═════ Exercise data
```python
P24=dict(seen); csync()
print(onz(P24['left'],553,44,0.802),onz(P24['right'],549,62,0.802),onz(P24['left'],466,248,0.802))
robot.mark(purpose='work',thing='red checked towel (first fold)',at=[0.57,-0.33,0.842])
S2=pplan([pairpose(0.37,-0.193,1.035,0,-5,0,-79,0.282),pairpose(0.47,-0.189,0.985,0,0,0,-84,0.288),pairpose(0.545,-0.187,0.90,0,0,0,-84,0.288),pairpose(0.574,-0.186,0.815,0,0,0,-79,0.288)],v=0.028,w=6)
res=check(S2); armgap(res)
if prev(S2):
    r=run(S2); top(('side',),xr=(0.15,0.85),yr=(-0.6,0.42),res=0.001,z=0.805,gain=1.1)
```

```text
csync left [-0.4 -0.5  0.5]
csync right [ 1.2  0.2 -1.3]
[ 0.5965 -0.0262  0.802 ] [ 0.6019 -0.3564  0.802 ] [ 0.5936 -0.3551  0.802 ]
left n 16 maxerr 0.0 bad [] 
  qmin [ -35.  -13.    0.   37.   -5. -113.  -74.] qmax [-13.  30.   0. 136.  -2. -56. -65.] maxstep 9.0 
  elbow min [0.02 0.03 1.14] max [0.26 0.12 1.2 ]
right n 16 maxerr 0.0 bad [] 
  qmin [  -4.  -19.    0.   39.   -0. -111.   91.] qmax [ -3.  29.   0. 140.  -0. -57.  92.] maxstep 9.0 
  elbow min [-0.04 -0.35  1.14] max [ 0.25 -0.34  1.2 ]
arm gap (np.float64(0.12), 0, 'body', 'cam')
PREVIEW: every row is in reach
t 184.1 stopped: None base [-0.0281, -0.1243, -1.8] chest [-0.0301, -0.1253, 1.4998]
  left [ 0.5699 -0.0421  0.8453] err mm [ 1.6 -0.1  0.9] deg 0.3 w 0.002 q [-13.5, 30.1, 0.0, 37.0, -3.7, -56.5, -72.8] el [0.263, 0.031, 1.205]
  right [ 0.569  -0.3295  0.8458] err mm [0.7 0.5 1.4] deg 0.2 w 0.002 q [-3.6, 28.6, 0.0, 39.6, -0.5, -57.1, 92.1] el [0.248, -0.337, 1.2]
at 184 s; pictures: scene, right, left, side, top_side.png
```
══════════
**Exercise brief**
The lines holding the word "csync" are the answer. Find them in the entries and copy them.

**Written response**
P24=dict(seen); csync()
csync left [-0.4 -0.5  0.5]
csync right [ 1.2  0.2 -1.3]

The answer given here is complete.